Jones has long been a fan of rodeo and enjoys the Wrangler NFR.
“I’ve been coming to the rodeo for about 10 years, and it’s a pretty nice deal that I get to come hang out with Bob, the people at Boyd Gaming and all of these cowboys like Donnie Gay,” said Jones, who got his start in acting in 1971.
Jones said he will be at cowboy Christmas on Tuesday to sign autographs, will attend the rodeo as a guest of Boyd Gaming on Dec. 7 and was slated to appear on Gay’s “National Finals Tonight” show on Sunday night.
He was excited about his current TV role, playing drug kingpin Rodney “Hot Rod” Dunham on the popular series “Justified” starring Timothy Olyphant.
“I’ll put a bullet in your eye just as soon as look at ya,” Jones said of his character. “It’s fun playing those kind of guys.”

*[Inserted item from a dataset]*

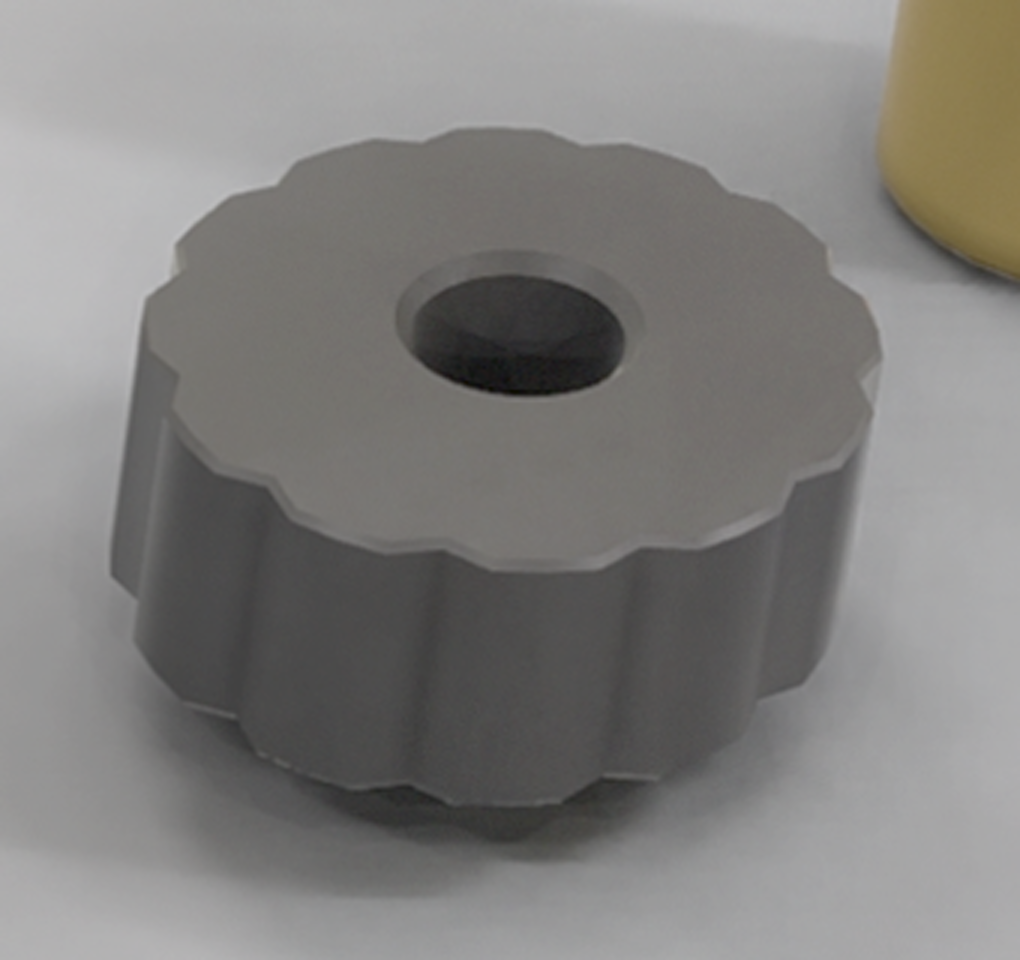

Jones was particularly jazzed about getting a part in Quentin Tarantino’s “Django Unchained,” which stars Leonardo DiCaprio, Jamie Foxx, Kurt Russell, Samuel L. Jackson and Joseph Gordon-Levitt, among others. IMDB.com (one of my favorite websites) describes the movie like this, “With the help of his mentor, a slave-turned-bounty hunter sets out to rescue his wife from a brutal Mississippi plantation owner.” The site didn’t have Jones listed in the credits, but he said he’s supposed to shoot his scenes in January.
He joked that he couldn’t believe Russell was picked to play a character he’d been considered for, but said his wife completely understood.
“It’s going to be a huge movie,” Jones said. “I’ve got a little part, but just to be part of a Quentin Tarantino movie is big. I could go duck hunting with a rake, because I’m high as a kite. I just think he’s a great director, and this is the best script I’ve ever read.”
Hollywood definitely needs more guys like Mickey Jones.
I couldn’t tell you who won the tournament, but the real winners were the kids reached by Speedway Children’s Charities and the JCCF. What a great event.